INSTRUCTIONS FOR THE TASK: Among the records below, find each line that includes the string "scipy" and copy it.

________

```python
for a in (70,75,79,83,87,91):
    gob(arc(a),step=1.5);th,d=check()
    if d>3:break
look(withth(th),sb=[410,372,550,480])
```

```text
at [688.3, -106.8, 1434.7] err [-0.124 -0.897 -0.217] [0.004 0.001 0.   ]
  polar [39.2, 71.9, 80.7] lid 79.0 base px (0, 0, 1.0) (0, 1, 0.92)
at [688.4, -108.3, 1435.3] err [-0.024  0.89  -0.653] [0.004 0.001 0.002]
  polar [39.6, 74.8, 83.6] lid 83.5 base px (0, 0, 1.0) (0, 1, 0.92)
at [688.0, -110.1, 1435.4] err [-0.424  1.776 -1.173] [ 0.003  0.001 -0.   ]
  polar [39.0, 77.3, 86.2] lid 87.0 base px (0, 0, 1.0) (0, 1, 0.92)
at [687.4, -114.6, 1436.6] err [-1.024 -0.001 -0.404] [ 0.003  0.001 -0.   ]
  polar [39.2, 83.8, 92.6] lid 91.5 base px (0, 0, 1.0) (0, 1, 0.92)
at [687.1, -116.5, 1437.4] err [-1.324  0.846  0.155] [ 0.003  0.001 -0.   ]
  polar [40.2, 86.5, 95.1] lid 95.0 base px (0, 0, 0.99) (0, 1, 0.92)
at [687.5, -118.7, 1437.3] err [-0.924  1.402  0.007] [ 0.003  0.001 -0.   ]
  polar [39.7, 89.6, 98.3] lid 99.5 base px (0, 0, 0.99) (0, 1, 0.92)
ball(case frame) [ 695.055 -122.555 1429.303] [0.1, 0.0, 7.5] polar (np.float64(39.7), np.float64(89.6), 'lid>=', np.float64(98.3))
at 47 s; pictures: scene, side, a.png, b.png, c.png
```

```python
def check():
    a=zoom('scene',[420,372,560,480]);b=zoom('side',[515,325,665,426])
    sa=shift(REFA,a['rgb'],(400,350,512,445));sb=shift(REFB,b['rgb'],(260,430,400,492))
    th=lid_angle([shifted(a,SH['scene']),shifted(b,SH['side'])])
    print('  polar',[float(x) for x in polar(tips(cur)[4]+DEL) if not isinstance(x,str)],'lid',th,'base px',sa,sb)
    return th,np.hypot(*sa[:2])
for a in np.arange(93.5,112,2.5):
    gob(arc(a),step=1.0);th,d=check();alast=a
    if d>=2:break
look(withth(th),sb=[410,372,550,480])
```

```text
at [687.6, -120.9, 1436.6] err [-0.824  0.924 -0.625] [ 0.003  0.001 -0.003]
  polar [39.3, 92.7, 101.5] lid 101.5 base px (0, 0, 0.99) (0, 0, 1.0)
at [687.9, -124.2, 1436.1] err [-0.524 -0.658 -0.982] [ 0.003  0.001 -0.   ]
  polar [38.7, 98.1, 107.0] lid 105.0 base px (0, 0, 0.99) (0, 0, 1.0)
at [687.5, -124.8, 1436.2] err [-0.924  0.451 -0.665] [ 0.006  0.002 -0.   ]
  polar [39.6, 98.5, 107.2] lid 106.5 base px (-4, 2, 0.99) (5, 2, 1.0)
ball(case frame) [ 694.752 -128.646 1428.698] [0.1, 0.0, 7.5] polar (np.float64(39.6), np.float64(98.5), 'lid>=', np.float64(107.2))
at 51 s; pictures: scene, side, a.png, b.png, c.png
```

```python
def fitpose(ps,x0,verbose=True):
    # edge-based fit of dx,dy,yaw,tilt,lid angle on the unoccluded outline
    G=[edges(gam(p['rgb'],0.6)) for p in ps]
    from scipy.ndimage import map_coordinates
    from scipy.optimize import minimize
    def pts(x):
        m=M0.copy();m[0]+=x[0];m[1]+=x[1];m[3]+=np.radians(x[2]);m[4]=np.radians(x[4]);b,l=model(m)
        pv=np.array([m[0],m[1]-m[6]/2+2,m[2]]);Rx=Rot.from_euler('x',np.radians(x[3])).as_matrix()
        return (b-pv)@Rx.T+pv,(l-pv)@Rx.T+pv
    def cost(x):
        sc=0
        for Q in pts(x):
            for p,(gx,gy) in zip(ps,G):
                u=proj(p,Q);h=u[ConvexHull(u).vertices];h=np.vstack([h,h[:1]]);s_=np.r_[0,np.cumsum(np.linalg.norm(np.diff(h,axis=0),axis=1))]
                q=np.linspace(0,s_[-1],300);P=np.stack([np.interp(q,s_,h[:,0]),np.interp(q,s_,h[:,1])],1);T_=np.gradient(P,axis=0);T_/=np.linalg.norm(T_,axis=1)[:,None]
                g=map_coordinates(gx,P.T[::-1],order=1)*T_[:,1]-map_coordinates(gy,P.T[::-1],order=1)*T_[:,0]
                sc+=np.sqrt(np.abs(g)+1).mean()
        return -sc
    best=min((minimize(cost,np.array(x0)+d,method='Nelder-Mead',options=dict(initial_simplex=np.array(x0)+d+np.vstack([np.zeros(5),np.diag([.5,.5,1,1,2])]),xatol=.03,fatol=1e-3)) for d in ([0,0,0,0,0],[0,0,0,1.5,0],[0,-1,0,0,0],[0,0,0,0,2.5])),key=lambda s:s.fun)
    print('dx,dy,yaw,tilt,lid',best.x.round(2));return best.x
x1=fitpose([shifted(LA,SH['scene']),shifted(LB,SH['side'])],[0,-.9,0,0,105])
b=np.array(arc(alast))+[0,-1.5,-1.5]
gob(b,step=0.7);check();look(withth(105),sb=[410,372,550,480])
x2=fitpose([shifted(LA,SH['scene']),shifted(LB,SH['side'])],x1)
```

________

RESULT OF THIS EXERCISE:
    from scipy.ndimage import map_coordinates
    from scipy.optimize import minimize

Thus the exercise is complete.